Destroy-async (Rails 6.1+)

dependent: :destroy_async is a Rails 6.1+ association option that triggers cascade deletion of child records via a background ActiveJob job rather than inside the parent's destroy transaction. Shape-identical to dependent: :destroy at the API surface; structurally different in that the child rows are deleted after the parent destroy returns to the caller.

Shape

class Author < ApplicationRecord
  has_many :books, dependent: :destroy_async
end

When author.destroy runs:

  1. ActiveRecord opens a transaction.
  2. (Skips the per-child destroy cascade.)
  3. Issues DELETE FROM authors WHERE id = ?.
  4. Commits.
  5. Enqueues an ActiveRecord::DestroyAssociationAsyncJob with the child IDs + class name.
  6. Returns to caller.

Later (on a background worker):

  1. The job picks up.
  2. Loads children.
  3. Calls child.destroy on each — full lifecycle, callbacks, further cascades.

The architectural property it fixes

The parent destroy becomes O(1) in the user's request path. The child-cascade work becomes O(children) on a background worker, bounded to its own transaction(s) rather than the user's request transaction. This breaks the cascade- risk coupling: a small UI action no longer produces a large DB transaction on the hot request path.

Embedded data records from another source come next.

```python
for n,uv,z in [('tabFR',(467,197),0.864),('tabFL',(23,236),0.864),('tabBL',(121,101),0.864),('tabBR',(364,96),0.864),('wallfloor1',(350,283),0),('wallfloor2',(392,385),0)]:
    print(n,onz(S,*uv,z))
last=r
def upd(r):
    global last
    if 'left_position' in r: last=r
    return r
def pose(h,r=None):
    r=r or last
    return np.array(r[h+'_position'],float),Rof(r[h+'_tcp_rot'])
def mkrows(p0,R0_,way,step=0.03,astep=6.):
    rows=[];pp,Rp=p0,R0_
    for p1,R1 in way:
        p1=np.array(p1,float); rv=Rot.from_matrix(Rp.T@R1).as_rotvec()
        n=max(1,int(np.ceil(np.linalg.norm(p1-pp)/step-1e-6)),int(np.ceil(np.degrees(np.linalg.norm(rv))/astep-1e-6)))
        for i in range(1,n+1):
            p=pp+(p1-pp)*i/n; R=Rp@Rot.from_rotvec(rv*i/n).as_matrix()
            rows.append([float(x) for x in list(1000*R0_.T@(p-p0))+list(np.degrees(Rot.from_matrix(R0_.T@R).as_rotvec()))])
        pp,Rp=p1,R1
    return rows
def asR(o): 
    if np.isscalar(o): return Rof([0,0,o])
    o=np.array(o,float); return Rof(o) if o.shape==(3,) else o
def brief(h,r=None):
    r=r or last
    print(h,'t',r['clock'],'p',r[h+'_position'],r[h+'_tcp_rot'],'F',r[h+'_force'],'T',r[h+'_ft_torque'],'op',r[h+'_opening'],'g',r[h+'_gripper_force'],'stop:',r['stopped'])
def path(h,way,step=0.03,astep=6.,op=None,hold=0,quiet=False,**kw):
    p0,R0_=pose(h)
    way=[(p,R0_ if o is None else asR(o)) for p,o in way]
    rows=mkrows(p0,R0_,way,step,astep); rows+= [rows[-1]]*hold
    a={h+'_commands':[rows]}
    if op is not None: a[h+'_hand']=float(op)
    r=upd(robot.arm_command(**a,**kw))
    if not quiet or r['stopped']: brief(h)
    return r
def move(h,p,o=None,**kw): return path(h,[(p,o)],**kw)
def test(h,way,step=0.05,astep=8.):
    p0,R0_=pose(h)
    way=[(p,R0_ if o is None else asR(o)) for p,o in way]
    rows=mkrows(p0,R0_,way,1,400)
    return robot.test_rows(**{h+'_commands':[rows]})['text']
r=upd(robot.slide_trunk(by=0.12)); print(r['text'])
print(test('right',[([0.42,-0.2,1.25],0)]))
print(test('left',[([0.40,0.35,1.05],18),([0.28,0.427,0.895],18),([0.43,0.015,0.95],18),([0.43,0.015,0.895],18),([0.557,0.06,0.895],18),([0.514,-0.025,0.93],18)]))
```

From sources/2026-04-21-planetscale-ruby-on-rails-3-tips-for-deleting-data-at-scale:

"It works similarly to dependent: :destroy, except that it will run the deletion via a background job rather than happening in request. This protects you from triggering a large number of deletes within a single transaction."

Substrate assumptions

  • ActiveJob is configured. dependent: :destroy_async emits jobs via ActiveJob's adapter (Sidekiq, Delayed::Job, Que, etc.). An application with ActiveJob misconfigured or pointed at an in-process adapter (:inline, :async) falls back to synchronous cascade, defeating the purpose.
  • Children are deletable without validation. The async-cascade job calls child.destroy; if a child's before_destroy callback aborts, the job fails silently and ends up in the error queue.
  • Transactional scope is per-child. Each child.destroy runs in its own transaction. If 500 children exist and 250 succeed, 1 fails, and the job errors — 250 are gone. This is weaker than dependent: :destroy's all-or-nothing atomicity and operators need to understand the delta.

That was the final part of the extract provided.